Overall average complexity was moderate (15.1±4.0). 16.8% (17) presented low complexity, 70.3% (71) moderate complexity and 11.9% (12) high complexity. The higher complexity corresponds to neurology CTs. Pathologies with higher complexity were gastric cancer (20.2±2.6), Alzheimer’s disease (18.1±2.2) and lung cancer (18.0±3.3). Average complexity was moderate for all CTs’ phases, being the punctuation higher in phase II CTs (16.6±2.3), followed by phases I (16.0±0), III (15.1±4.2) and IV (12.2±4.8).Classifying by triennium, median CTs complexity has gradually increased:11.0±1.0 for 2014–2016,13.7±8.9 for 2017–2019 and 15.3±5.2 for 2020–2022. In 2023, complexity remained at 16.8±2.4.

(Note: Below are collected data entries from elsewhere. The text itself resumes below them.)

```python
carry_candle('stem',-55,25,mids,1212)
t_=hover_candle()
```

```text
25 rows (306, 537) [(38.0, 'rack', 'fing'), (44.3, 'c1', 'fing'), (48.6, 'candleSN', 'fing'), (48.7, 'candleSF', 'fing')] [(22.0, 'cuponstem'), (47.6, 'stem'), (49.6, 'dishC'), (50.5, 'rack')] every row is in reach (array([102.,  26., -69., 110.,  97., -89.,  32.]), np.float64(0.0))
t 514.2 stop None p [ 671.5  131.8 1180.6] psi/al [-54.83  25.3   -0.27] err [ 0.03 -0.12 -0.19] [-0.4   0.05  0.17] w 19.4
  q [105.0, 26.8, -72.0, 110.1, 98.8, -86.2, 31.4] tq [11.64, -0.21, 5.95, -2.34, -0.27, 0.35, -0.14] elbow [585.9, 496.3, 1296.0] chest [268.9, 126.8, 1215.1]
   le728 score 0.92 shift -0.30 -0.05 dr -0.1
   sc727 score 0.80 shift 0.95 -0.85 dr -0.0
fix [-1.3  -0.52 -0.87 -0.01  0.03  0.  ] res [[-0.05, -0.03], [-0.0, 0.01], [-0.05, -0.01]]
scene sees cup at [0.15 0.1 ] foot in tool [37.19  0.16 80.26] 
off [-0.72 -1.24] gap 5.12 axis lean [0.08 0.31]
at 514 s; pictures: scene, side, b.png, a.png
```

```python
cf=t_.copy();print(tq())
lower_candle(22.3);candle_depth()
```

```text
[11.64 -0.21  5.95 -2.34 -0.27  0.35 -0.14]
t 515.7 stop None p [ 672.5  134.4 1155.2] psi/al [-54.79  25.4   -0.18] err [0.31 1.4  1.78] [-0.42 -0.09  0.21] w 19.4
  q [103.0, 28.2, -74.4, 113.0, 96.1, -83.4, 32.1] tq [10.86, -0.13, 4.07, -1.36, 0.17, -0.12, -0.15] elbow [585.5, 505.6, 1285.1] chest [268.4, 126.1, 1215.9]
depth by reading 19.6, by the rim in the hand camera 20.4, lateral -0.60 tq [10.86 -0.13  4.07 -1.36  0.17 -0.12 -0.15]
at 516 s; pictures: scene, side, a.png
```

Conclusion and Relevance The complexity of CTs has increased over the years, although most CTs have a moderate complexity regardless of their phase. The most complex CTs correspond to oncological and neurological pathologies. Carrying out this type of evaluation is important to optimise resources and to know in which PS procedures it is necessary to invest new resources.

References and/or Acknowledgements 1. Calvin-Lamas M, Pita-Fernandez S, Pertega-Diaz S, Rabunal-Alvarez MT, Martín-Herranz I. A complexity scale for clinical trials from the perspective of a pharmacy service. Eur J Hosp Pharm.2018 Sep;25(5):251–256.

Conflict of Interest No conflict of interest.